I have a confession to make. I haven’t written a word on my latest work in progress (or anything else) in over three weeks. Those who know me well know this is very unusual. I always write. Not only is it therapeutic, but it’s a need I’ve had for quite a long time. Sometimes, it’s just a paragraph or two. Sometimes, it’s a couple pages (if I’m lucky). There are days when the words just flow and I can’t type fast enough. On the flip side, there are days when the blinking cursor mocks my efforts.
These past couple of weeks, though, have been tough…let’s just say life, my own scattered brain, and feelings of self-doubt got in the way.
But I’m back. Beginning tomorrow morning, it’s back to the routine of writing in the mornings before the day job, back to falling in love with my characters again.
What changed? Nothing really. And everything. Life is still in the way BUT I’m so fortunate to have people I love and respect dearly, who pull no punches and give it to me straight, who make me see what’s right in front of my face: that I truly love writing, no matter how hard it can get at times. And life...it is what it is. Gotta take the good with the bad and make the best of it.

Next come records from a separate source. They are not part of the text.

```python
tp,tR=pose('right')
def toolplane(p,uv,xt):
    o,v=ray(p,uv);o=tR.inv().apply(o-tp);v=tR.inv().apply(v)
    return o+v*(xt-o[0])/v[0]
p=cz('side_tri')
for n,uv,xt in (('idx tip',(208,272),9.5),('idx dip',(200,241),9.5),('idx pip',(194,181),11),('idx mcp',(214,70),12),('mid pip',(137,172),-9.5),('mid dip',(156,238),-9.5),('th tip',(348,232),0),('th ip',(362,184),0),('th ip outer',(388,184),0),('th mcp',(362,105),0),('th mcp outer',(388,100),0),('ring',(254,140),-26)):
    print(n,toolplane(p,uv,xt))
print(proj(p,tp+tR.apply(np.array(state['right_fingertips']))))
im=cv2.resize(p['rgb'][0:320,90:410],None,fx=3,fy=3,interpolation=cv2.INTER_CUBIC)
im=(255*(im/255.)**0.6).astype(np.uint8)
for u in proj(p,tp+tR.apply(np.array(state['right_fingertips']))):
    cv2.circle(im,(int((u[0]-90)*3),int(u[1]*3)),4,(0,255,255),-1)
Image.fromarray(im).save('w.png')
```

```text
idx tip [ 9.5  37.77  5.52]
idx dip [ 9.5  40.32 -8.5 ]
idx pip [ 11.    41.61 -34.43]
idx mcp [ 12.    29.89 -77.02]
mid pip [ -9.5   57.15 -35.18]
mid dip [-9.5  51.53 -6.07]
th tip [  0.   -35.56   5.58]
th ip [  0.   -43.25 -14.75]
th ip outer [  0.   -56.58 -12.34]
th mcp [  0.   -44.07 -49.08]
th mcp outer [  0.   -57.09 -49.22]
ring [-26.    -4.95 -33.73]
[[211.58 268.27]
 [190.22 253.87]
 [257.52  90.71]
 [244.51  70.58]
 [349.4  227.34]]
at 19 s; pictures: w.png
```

And, truthfully, I missed that whole creative process (I know it’s only been a little over three weeks, but seriously, for someone who writes every day? It’s a long time). I miss writing that perfect line, that gem hiding within the rest of the narrative. I miss the way my characters just go off and do whatever they want, disregarding the plan I had in mind for them. And I love when it all comes together in the end, leaving one an emotional mess, but happy at the same time. Yeah, I missed that!